TARDE DE OTOÑO EN SIGÜENZA



            «Hace un año, por este tiempo, me hallaba yo en Sigüenza; una tierra muy roja, por la cual cabalgó Rodrigo, llamado Mi Señor, cuando venía de Atienza, una peña muy fuerte. Hay allí una vieja catedral de planta románica con dos torres foscas, almenadas, dos castillos guerreros, construidos para dominar en la tierra, llenos de pesadumbre, con sus cuatro paredes lisas, sin aspira­ciones irrealizables. Posee aquel terreno un relieve tan rico de planos que, a la luz temblorosa del amanecer, tomaba una ondulación de mar potente, y la catedral, toda oliveña y rosa, me parecía una nave que sobre aquel mar castizo venía a traerme la tradición religiosa de mi raza condensada en el viril de su tabernáculo». (Ortega y Gasset)

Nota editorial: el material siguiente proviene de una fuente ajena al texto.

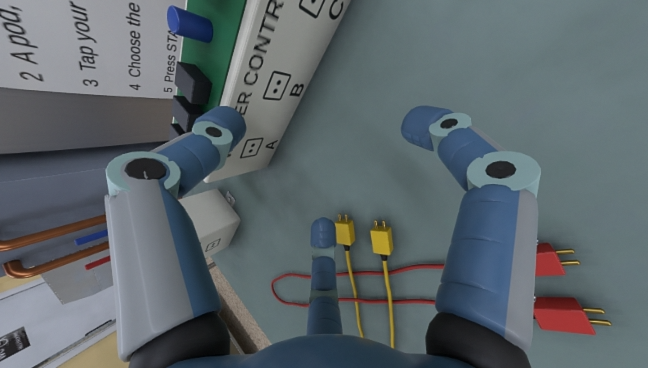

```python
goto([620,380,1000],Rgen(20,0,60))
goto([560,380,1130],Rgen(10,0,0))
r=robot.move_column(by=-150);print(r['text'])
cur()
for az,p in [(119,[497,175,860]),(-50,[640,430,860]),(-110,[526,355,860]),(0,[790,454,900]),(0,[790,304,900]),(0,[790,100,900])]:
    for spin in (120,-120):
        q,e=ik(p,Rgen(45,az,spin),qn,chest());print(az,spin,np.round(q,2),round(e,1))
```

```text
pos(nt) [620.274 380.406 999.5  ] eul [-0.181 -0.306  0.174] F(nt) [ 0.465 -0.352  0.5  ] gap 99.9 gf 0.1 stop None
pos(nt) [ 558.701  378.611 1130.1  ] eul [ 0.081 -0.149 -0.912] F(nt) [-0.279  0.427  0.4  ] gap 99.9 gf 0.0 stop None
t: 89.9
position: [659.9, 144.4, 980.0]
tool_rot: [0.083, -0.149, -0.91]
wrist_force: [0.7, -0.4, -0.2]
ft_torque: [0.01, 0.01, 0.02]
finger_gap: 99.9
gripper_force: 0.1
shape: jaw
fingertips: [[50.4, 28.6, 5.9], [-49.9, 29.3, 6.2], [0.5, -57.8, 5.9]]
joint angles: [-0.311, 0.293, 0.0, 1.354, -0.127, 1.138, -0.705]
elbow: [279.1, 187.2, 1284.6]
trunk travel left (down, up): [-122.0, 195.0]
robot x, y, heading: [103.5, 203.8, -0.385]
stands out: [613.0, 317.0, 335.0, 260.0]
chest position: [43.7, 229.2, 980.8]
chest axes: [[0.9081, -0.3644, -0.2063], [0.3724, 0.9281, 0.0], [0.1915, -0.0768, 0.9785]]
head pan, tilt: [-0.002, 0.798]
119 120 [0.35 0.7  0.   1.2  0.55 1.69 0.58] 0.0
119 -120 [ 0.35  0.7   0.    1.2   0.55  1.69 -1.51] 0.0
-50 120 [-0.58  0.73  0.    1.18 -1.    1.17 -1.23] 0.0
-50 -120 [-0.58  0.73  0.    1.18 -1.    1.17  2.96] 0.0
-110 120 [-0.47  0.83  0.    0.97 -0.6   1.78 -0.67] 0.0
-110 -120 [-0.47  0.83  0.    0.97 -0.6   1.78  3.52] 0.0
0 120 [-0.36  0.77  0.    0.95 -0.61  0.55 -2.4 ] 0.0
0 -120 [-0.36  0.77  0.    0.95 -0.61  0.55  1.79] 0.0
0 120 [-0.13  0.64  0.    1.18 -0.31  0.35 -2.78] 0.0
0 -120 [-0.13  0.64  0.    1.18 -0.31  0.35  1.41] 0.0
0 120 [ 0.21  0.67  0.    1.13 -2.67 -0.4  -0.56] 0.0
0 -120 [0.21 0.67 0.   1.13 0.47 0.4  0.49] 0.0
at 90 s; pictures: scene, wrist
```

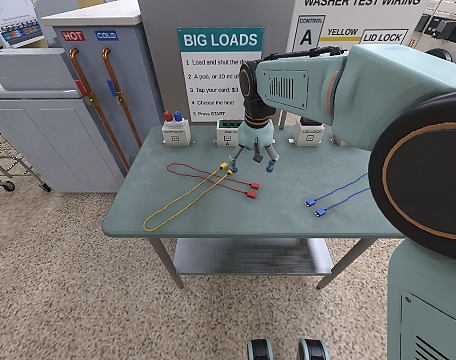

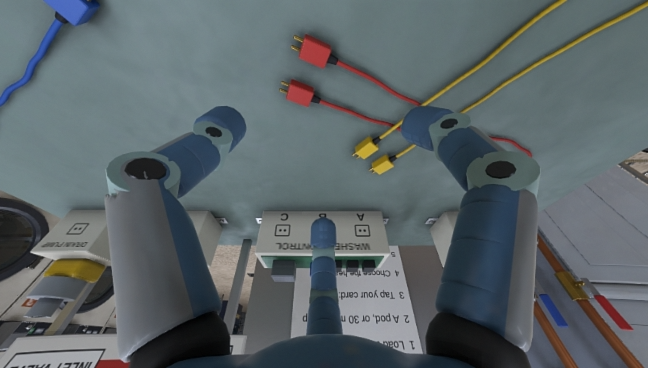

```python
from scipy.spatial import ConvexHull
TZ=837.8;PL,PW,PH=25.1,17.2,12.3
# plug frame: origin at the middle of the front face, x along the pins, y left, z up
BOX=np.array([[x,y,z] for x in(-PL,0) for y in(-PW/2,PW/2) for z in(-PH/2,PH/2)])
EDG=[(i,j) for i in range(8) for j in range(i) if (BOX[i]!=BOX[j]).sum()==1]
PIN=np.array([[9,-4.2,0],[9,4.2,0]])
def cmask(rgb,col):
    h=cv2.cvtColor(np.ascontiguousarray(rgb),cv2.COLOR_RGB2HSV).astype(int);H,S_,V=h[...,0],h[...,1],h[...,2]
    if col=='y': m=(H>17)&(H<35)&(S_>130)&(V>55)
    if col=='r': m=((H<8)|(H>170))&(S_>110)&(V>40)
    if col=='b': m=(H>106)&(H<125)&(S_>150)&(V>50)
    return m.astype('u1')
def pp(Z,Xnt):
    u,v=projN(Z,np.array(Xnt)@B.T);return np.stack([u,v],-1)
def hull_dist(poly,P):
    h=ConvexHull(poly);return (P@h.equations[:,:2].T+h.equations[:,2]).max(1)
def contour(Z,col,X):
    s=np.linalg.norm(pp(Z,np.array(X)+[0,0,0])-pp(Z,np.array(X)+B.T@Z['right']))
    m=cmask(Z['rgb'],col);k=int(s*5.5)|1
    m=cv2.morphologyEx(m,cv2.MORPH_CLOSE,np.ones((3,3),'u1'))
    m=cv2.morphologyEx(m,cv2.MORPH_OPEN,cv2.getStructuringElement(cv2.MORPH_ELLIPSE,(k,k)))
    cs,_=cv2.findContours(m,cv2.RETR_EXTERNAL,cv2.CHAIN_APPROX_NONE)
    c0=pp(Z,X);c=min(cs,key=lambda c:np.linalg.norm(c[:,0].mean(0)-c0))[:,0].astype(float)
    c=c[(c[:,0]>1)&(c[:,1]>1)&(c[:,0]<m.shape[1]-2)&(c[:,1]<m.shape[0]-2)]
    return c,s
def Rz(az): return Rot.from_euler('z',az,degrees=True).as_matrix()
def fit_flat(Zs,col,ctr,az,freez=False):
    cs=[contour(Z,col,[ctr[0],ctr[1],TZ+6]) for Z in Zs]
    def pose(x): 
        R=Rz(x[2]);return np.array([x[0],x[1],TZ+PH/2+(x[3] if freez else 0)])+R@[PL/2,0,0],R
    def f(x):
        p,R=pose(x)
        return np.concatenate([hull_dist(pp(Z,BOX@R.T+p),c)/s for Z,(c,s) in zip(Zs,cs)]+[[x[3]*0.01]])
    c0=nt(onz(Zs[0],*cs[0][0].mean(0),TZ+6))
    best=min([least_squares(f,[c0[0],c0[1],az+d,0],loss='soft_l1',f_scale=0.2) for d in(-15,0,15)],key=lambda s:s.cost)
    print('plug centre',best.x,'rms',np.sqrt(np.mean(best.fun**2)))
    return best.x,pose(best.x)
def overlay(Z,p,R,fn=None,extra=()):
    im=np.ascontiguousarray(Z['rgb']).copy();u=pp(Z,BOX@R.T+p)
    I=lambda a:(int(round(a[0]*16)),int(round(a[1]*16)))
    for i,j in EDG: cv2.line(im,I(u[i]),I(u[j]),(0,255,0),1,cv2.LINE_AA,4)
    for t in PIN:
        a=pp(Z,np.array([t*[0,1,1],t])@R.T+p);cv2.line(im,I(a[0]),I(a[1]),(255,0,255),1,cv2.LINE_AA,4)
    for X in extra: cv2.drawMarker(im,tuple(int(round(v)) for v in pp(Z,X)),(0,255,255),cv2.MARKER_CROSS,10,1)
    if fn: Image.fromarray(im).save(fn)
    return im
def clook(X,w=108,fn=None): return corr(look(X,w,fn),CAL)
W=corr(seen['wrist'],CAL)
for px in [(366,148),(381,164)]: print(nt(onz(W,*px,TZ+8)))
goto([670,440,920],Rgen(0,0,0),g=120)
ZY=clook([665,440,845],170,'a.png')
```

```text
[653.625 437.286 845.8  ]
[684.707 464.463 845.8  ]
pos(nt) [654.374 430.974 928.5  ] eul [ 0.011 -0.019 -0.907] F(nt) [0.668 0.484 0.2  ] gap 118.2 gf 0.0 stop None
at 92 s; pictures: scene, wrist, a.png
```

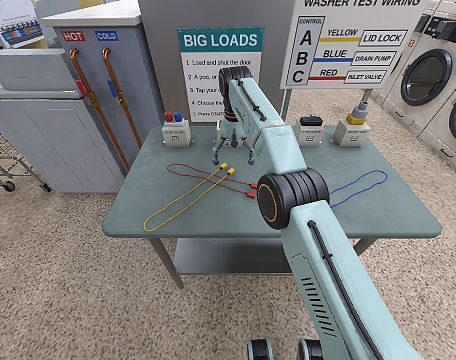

            El párrafo que destaco pertenece a un artículo del maestro Ortega y Gasset publicado en "El Imparcial" el 24 de julio de 1911, con el título "Arte de este mundo y del otro". Hoy, más de una vida por medio, la visión de Sigüenza se corresponde casi toda ella con lo que el insigne pensador nos dejó escrito; mucho, por cierto, sobre estos campos adustos del Alto Henares, y en general sobre la franja norteña de la provincia de Guadalajara en donde todavía se conserva, etérea, pero real, la impronta del Campeador.
            Desde Imón hasta Sigüenza las tierras van dejando de ser rojas paulatinamente a partir del torreón de Señigo, que ya no existe; no obstante, todavía quiere verse el tono sanguino del campo en las barbeche­ras que bajan de los cerros, desde los cerros mondos y grises que rodean a Sigüenza, donde los agricultores se emplean en hurgar con las rejas de sus maquinarias las pequeñas parcelas.

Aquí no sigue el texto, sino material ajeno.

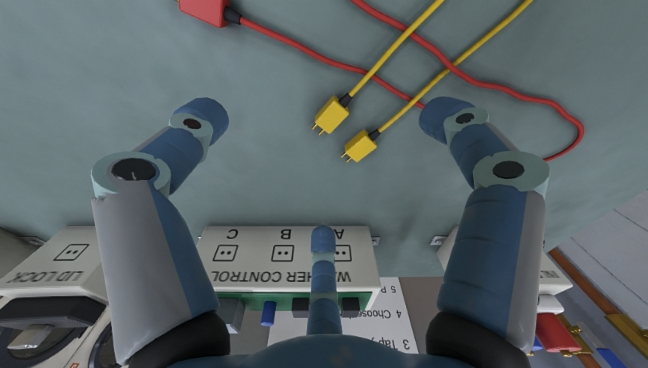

            Perdona, lector, que vuelva a insistir sobre un asunto que no me acaba de gustar y mucho menos de convencer, que me enfada y entristece cada vez que paso por aquí; y es que en las calles de estos pueblos que nos acercan a Sigüenza, como en otros de su entorno, más al norte, algún poderoso con carácter oficial empleó el dinero de todos en confundir a la gente. “Ruta de don Quijote” han colocado a centenares en indicadores de carreteras y en las esquinas de casi todas las calles. ¿A qué Quijote se refieren?, me pregunto yo. Al de Cervantes, es seguro que no; y al de Avellaneda es hasta muy posible  que tampoco. Sigüenza, la histórica Sigüenza, sí, al apócrifo referido en segundo lugar. La “Ruta de Don Quijote” está definida y todos sabemos muy bien adonde está, y no es ésta precisamente, es otra de reconocido interés paisajístico y literario, que viene a estar a trescientos kilómetros de distancia más al sur, en la mitad más meridional de nuestra comunicad autónoma, es decir, en la comarca manchega, detalle que supongo debería conocer el iluminado promotor de la idea.
    
Sigüenza, cinco de la tarde
            Al abrir la tarde, la ciudad se ofrece al visitante bajo su uniforme caparazón de tonalidades bermejas, destacando en mitad, no sé si como una nave gigantesca o como una torre de babel, la fachada de la catedral con forma de castillo. Unos cuantos obreros trabajan en la carretera con máquinas de las que mueven la tierra. Abajo los vagones del ferrocarril; al fondo el castillo de los obispos convertido en parador nacional, y en medio, Sigüenza, con sus plazuelas recónditas y los pináculos de sus iglesias encendidos por el sol de las cinco, con sus arquillos y sus soportales; con sus calles pinas, henchidas de un singular encanto e invitan a quedarse allí; con su historia, son su arte, con su leyenda, con sus gentes… Con sus pocas gentes; pues el verano pasó para Sigüenza y en estas tardes de octubre apenas quedan los que son, y no son tantos.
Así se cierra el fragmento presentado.